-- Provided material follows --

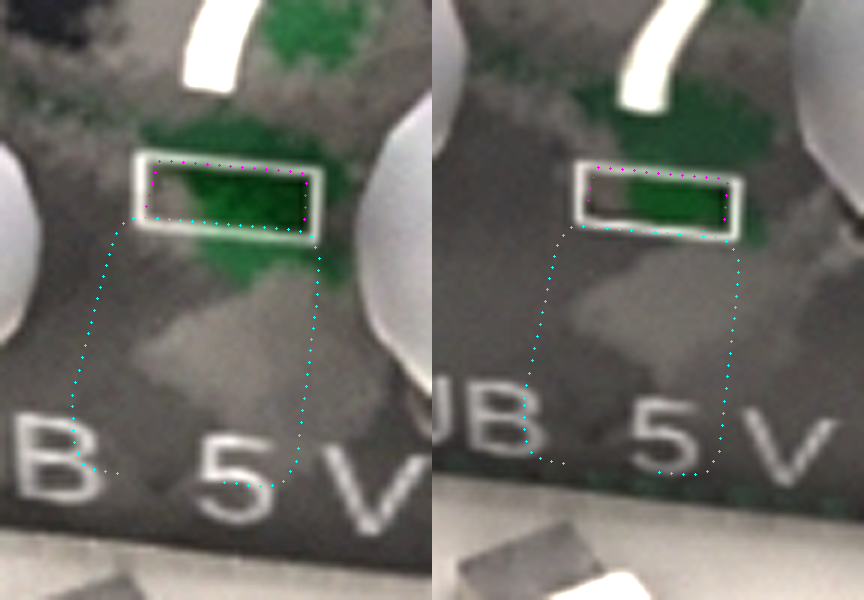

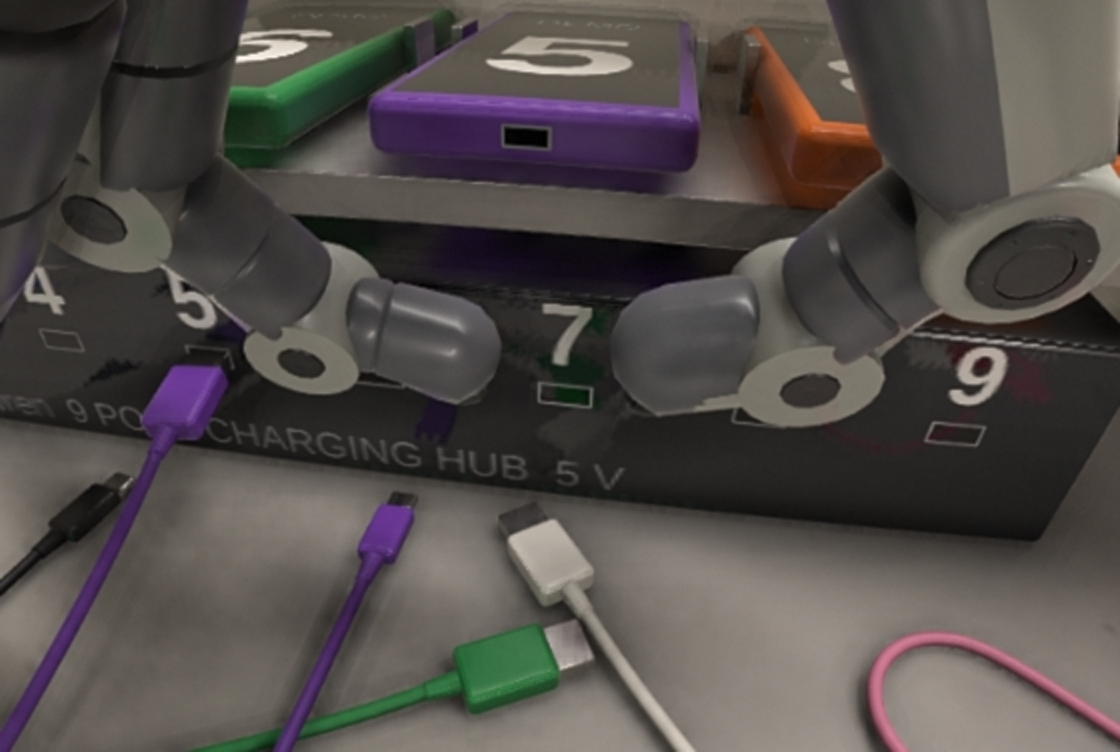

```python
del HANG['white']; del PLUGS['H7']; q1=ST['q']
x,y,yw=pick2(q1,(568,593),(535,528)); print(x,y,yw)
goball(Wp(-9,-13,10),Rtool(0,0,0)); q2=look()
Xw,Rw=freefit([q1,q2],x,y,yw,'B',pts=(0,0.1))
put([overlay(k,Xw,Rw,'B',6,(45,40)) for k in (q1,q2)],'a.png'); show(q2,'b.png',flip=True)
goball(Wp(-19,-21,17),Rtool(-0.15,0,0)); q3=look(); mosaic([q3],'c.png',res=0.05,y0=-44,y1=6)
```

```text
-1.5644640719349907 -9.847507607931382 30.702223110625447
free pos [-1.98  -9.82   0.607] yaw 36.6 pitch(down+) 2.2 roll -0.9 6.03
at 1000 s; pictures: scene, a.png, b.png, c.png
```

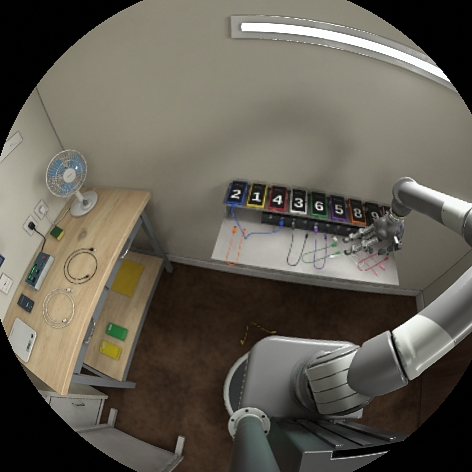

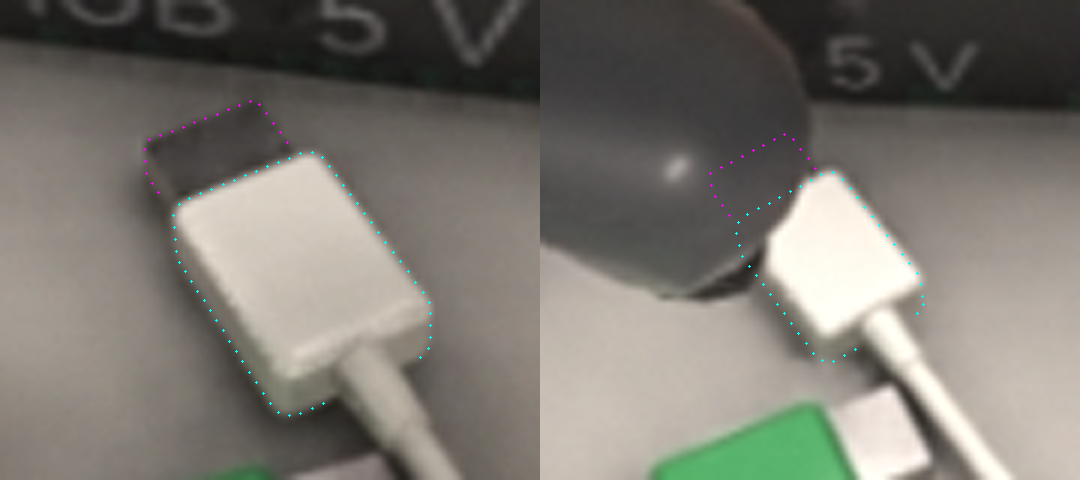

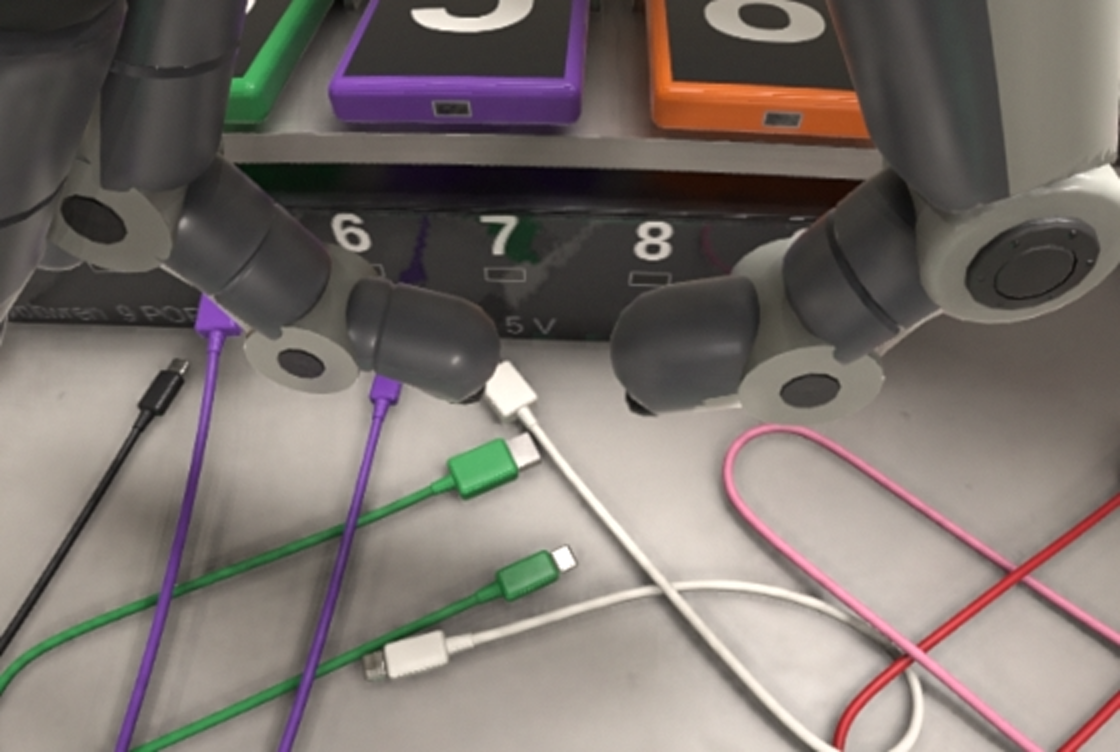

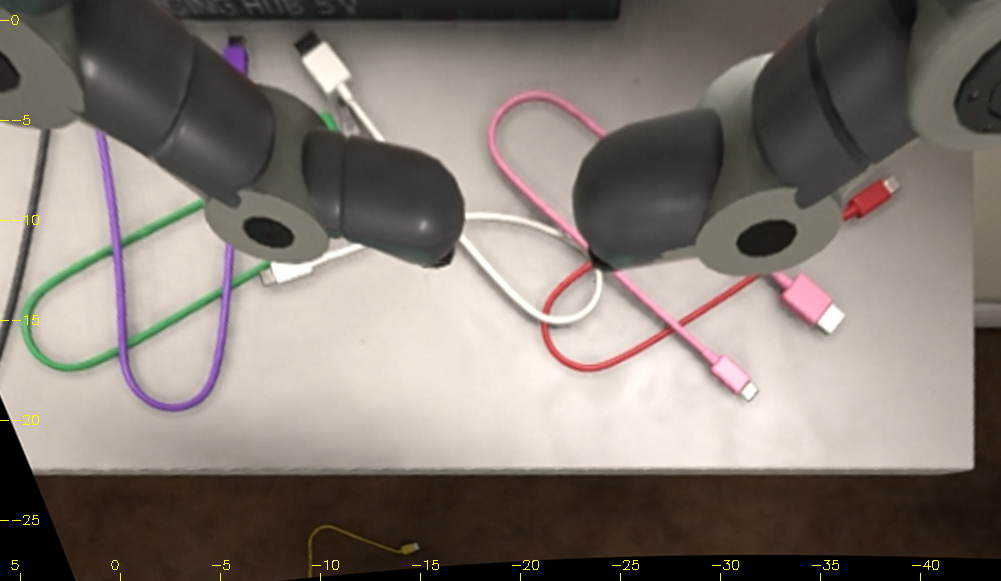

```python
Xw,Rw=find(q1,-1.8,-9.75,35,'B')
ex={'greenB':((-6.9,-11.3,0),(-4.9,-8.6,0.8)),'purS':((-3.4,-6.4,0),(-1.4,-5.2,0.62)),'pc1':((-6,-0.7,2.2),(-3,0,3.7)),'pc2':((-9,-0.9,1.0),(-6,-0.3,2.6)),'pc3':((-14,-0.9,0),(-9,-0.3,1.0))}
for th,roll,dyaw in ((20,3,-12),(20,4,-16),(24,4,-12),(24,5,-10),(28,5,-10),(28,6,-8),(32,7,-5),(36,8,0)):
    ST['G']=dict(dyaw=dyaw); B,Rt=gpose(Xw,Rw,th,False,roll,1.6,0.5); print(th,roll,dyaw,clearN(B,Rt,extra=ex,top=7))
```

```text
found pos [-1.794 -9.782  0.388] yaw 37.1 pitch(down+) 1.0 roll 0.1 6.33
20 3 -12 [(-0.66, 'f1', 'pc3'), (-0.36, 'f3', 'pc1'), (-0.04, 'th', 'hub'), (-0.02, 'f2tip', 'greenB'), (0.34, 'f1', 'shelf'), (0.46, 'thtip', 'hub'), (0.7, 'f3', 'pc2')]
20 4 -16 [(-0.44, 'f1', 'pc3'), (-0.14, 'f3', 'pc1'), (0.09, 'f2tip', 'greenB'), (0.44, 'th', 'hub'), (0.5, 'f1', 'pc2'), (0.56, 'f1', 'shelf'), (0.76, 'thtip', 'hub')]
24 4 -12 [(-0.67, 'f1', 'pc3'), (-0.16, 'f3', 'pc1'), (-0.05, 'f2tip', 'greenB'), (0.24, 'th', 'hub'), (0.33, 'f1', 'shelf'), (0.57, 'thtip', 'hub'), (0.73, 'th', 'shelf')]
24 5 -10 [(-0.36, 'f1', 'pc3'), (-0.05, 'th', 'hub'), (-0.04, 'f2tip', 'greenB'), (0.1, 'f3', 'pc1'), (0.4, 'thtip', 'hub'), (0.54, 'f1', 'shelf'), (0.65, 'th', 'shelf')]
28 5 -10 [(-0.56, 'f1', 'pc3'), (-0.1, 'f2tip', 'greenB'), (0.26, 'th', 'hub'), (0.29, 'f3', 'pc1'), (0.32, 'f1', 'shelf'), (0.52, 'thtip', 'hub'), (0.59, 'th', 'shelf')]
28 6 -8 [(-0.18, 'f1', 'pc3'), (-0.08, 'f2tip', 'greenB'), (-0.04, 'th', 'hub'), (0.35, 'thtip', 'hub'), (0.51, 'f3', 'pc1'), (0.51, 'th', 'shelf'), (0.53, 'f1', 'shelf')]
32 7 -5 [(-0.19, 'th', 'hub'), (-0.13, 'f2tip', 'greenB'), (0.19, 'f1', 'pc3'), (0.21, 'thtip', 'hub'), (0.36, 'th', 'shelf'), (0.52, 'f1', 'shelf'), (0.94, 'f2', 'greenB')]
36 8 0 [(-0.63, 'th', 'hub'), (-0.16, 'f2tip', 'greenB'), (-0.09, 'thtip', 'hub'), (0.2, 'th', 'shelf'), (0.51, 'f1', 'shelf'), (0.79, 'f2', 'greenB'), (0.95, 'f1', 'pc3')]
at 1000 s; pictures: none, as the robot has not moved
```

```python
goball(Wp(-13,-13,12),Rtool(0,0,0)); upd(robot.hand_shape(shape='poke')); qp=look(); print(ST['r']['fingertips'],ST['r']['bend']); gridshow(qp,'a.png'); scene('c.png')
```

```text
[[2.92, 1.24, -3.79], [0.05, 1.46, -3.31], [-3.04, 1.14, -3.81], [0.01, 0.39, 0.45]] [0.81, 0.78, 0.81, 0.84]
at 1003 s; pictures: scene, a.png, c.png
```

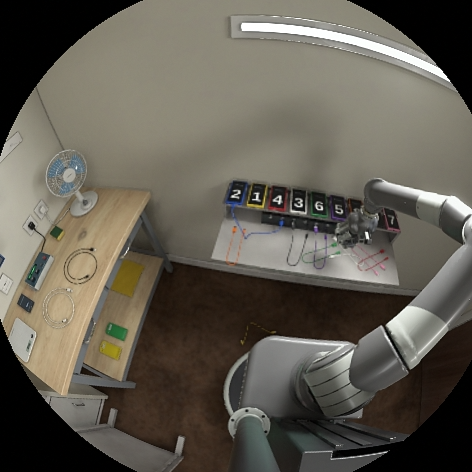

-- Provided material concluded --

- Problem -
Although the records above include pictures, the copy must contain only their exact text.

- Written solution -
```python
del HANG['white']; del PLUGS['H7']; q1=ST['q']
x,y,yw=pick2(q1,(568,593),(535,528)); print(x,y,yw)
goball(Wp(-9,-13,10),Rtool(0,0,0)); q2=look()
Xw,Rw=freefit([q1,q2],x,y,yw,'B',pts=(0,0.1))
put([overlay(k,Xw,Rw,'B',6,(45,40)) for k in (q1,q2)],'a.png'); show(q2,'b.png',flip=True)
goball(Wp(-19,-21,17),Rtool(-0.15,0,0)); q3=look(); mosaic([q3],'c.png',res=0.05,y0=-44,y1=6)
```

```text
-1.5644640719349907 -9.847507607931382 30.702223110625447
free pos [-1.98  -9.82   0.607] yaw 36.6 pitch(down+) 2.2 roll -0.9 6.03
at 1000 s; pictures: scene, a.png, b.png, c.png
```





```python
Xw,Rw=find(q1,-1.8,-9.75,35,'B')
ex={'greenB':((-6.9,-11.3,0),(-4.9,-8.6,0.8)),'purS':((-3.4,-6.4,0),(-1.4,-5.2,0.62)),'pc1':((-6,-0.7,2.2),(-3,0,3.7)),'pc2':((-9,-0.9,1.0),(-6,-0.3,2.6)),'pc3':((-14,-0.9,0),(-9,-0.3,1.0))}
for th,roll,dyaw in ((20,3,-12),(20,4,-16),(24,4,-12),(24,5,-10),(28,5,-10),(28,6,-8),(32,7,-5),(36,8,0)):
    ST['G']=dict(dyaw=dyaw); B,Rt=gpose(Xw,Rw,th,False,roll,1.6,0.5); print(th,roll,dyaw,clearN(B,Rt,extra=ex,top=7))
```

```text
found pos [-1.794 -9.782  0.388] yaw 37.1 pitch(down+) 1.0 roll 0.1 6.33
20 3 -12 [(-0.66, 'f1', 'pc3'), (-0.36, 'f3', 'pc1'), (-0.04, 'th', 'hub'), (-0.02, 'f2tip', 'greenB'), (0.34, 'f1', 'shelf'), (0.46, 'thtip', 'hub'), (0.7, 'f3', 'pc2')]
20 4 -16 [(-0.44, 'f1', 'pc3'), (-0.14, 'f3', 'pc1'), (0.09, 'f2tip', 'greenB'), (0.44, 'th', 'hub'), (0.5, 'f1', 'pc2'), (0.56, 'f1', 'shelf'), (0.76, 'thtip', 'hub')]
24 4 -12 [(-0.67, 'f1', 'pc3'), (-0.16, 'f3', 'pc1'), (-0.05, 'f2tip', 'greenB'), (0.24, 'th', 'hub'), (0.33, 'f1', 'shelf'), (0.57, 'thtip', 'hub'), (0.73, 'th', 'shelf')]
24 5 -10 [(-0.36, 'f1', 'pc3'), (-0.05, 'th', 'hub'), (-0.04, 'f2tip', 'greenB'), (0.1, 'f3', 'pc1'), (0.4, 'thtip', 'hub'), (0.54, 'f1', 'shelf'), (0.65, 'th', 'shelf')]
28 5 -10 [(-0.56, 'f1', 'pc3'), (-0.1, 'f2tip', 'greenB'), (0.26, 'th', 'hub'), (0.29, 'f3', 'pc1'), (0.32, 'f1', 'shelf'), (0.52, 'thtip', 'hub'), (0.59, 'th', 'shelf')]
28 6 -8 [(-0.18, 'f1', 'pc3'), (-0.08, 'f2tip', 'greenB'), (-0.04, 'th', 'hub'), (0.35, 'thtip', 'hub'), (0.51, 'f3', 'pc1'), (0.51, 'th', 'shelf'), (0.53, 'f1', 'shelf')]
32 7 -5 [(-0.19, 'th', 'hub'), (-0.13, 'f2tip', 'greenB'), (0.19, 'f1', 'pc3'), (0.21, 'thtip', 'hub'), (0.36, 'th', 'shelf'), (0.52, 'f1', 'shelf'), (0.94, 'f2', 'greenB')]
36 8 0 [(-0.63, 'th', 'hub'), (-0.16, 'f2tip', 'greenB'), (-0.09, 'thtip', 'hub'), (0.2, 'th', 'shelf'), (0.51, 'f1', 'shelf'), (0.79, 'f2', 'greenB'), (0.95, 'f1', 'pc3')]
at 1000 s; pictures: none, as the robot has not moved
```

```python
goball(Wp(-13,-13,12),Rtool(0,0,0)); upd(robot.hand_shape(shape='poke')); qp=look(); print(ST['r']['fingertips'],ST['r']['bend']); gridshow(qp,'a.png'); scene('c.png')
```

```text
[[2.92, 1.24, -3.79], [0.05, 1.46, -3.31], [-3.04, 1.14, -3.81], [0.01, 0.39, 0.45]] [0.81, 0.78, 0.81, 0.84]
at 1003 s; pictures: scene, a.png, c.png
```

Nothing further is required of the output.